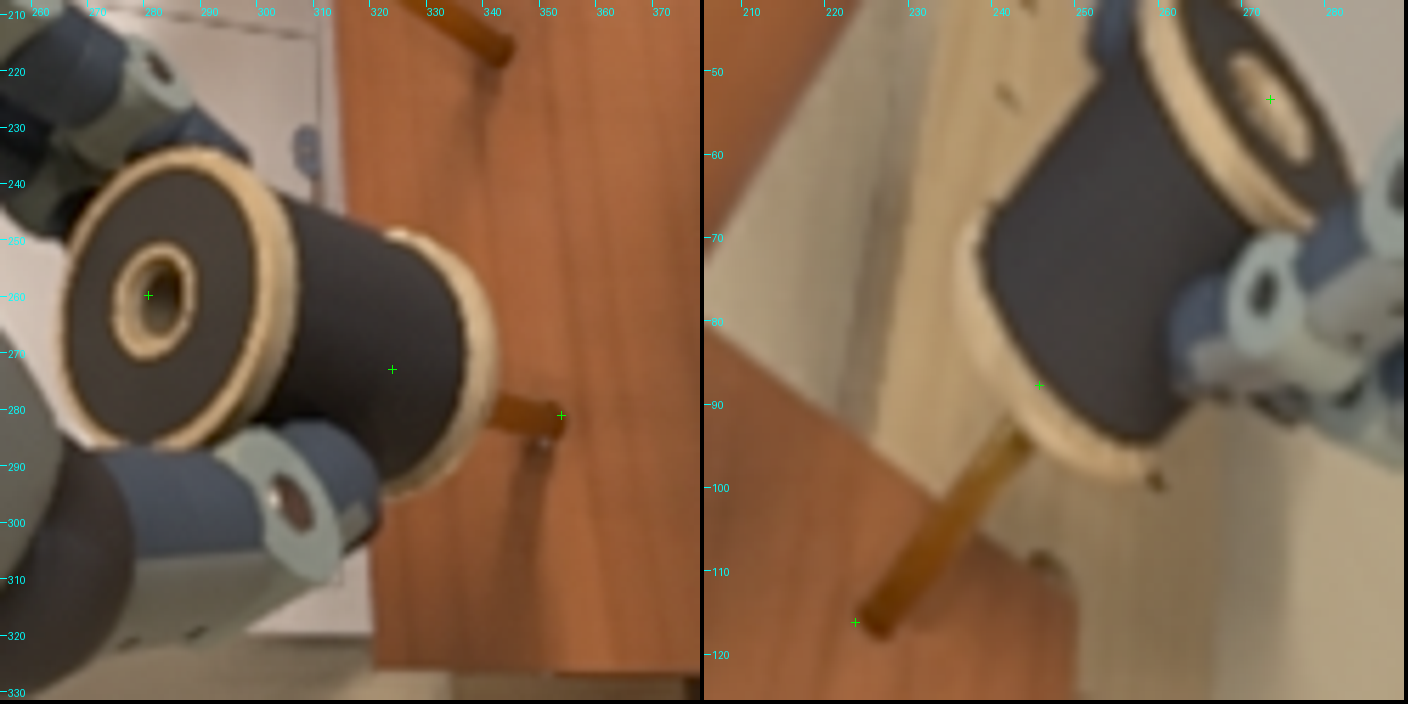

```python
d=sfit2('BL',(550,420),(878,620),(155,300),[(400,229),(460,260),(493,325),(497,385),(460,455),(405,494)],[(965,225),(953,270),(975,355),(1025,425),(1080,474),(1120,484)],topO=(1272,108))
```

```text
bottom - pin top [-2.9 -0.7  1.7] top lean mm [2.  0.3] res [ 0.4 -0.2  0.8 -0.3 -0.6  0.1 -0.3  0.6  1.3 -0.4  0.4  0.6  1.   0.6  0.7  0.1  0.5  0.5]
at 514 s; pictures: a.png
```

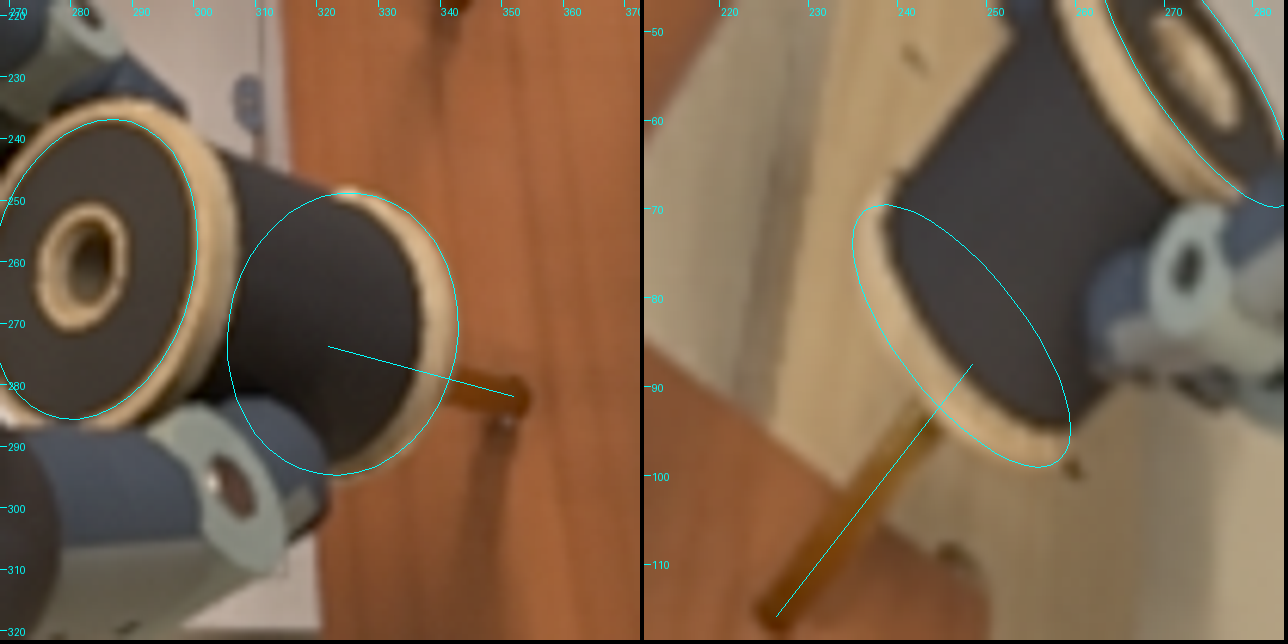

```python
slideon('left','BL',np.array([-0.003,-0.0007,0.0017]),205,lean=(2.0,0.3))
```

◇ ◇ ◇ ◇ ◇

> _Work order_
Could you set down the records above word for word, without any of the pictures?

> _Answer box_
```python
d=sfit2('BL',(550,420),(878,620),(155,300),[(400,229),(460,260),(493,325),(497,385),(460,455),(405,494)],[(965,225),(953,270),(975,355),(1025,425),(1080,474),(1120,484)],topO=(1272,108))
```

```text
bottom - pin top [-2.9 -0.7  1.7] top lean mm [2.  0.3] res [ 0.4 -0.2  0.8 -0.3 -0.6  0.1 -0.3  0.6  1.3 -0.4  0.4  0.6  1.   0.6  0.7  0.1  0.5  0.5]
at 514 s; pictures: a.png
```


```python
slideon('left','BL',np.array([-0.003,-0.0007,0.0017]),205,lean=(2.0,0.3))
```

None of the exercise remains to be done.